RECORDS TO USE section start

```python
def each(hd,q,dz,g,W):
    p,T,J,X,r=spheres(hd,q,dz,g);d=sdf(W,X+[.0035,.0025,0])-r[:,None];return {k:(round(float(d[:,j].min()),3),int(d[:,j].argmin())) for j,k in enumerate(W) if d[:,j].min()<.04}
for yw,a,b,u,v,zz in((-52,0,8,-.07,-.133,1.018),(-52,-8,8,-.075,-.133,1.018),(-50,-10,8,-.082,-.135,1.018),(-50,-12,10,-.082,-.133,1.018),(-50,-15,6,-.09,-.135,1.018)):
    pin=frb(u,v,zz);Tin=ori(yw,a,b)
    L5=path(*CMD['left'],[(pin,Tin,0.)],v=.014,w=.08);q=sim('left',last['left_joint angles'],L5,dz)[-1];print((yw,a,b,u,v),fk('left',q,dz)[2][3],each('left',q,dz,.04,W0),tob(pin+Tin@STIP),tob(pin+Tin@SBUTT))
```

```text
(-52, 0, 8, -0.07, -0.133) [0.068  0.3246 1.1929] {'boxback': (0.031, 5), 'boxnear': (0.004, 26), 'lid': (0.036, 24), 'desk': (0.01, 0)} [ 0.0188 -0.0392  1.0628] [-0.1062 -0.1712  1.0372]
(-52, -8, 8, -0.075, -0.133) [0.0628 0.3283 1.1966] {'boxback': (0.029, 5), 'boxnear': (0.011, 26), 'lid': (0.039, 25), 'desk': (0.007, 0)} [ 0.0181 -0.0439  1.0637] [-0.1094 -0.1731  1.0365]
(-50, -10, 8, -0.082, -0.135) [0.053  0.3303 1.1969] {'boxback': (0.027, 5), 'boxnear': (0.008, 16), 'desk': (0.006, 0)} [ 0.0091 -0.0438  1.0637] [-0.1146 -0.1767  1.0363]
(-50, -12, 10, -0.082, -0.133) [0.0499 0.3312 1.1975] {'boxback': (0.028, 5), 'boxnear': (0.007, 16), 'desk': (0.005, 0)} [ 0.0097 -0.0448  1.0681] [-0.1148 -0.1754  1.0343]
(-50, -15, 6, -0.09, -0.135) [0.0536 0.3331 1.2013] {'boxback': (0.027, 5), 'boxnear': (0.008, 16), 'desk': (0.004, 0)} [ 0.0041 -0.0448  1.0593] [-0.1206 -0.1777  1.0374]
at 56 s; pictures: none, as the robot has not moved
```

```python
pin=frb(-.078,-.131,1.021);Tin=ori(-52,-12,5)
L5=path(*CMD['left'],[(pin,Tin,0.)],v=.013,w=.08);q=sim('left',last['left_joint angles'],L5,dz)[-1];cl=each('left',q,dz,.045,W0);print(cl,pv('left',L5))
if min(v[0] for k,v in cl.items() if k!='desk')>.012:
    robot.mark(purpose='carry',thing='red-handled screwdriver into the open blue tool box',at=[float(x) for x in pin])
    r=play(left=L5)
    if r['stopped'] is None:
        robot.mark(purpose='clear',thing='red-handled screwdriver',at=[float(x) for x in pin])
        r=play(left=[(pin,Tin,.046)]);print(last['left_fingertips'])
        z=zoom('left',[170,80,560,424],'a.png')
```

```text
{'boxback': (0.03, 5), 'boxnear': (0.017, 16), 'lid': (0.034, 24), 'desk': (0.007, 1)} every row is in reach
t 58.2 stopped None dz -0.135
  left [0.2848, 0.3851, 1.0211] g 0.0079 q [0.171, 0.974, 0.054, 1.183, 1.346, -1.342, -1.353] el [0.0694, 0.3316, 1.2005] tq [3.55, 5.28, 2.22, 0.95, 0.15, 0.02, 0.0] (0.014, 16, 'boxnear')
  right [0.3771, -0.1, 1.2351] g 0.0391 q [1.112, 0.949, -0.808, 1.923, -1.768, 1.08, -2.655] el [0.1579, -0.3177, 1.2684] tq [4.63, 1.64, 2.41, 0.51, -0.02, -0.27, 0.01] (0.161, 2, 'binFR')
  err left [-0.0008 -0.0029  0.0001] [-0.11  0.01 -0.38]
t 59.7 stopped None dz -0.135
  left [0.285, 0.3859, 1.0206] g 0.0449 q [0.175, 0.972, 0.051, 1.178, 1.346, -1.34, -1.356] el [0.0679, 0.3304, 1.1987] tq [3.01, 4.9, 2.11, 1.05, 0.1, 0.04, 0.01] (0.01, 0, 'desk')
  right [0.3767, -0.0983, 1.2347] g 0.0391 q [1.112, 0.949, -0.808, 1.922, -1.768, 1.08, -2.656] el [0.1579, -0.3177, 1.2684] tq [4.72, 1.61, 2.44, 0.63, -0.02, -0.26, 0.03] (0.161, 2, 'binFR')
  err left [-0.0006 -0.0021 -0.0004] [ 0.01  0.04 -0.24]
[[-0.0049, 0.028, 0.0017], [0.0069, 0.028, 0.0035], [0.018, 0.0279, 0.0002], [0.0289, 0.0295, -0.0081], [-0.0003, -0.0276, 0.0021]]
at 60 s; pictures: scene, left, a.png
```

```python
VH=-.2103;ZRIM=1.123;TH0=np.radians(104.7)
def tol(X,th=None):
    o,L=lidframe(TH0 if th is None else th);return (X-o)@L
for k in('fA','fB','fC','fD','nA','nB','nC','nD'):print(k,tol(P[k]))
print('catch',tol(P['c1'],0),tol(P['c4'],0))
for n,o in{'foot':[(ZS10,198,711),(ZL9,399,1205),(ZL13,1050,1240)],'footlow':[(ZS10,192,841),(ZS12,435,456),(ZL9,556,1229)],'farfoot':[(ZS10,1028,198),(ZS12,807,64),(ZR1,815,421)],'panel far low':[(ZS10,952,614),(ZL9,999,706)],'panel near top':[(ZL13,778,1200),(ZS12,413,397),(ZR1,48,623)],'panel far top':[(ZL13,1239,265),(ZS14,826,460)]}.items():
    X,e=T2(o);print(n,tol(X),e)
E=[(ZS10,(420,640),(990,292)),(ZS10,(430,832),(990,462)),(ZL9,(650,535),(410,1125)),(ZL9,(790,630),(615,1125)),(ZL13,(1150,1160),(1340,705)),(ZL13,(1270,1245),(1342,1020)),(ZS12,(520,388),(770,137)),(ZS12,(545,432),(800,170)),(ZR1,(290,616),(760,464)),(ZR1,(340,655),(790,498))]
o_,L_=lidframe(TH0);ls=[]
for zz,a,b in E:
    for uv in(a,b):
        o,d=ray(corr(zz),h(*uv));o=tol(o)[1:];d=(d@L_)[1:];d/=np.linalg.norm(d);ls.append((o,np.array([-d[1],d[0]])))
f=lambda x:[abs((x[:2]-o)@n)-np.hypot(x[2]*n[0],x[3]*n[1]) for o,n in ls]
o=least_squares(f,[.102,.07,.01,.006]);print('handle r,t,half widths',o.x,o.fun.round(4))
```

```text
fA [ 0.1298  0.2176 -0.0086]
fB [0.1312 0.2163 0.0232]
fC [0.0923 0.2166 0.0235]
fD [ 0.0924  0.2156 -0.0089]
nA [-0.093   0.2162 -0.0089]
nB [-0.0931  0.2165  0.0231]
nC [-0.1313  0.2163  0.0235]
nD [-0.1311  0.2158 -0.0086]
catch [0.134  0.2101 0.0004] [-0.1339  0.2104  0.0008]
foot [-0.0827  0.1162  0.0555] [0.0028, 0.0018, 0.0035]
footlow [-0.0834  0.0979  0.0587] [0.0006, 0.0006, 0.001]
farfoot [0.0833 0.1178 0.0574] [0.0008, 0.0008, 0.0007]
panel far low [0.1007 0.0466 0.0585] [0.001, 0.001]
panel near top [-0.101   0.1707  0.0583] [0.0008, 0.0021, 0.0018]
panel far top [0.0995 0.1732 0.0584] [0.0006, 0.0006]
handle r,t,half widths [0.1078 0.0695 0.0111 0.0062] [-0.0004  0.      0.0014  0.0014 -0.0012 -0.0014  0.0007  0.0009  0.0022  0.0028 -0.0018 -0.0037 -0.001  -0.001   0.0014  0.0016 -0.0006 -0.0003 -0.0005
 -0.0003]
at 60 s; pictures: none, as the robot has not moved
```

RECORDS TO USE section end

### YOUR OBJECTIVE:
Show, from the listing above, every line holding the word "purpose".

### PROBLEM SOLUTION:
    robot.mark(purpose='carry',thing='red-handled screwdriver into the open blue tool box',at=[float(x) for x in pin])
        robot.mark(purpose='clear',thing='red-handled screwdriver',at=[float(x) for x in pin])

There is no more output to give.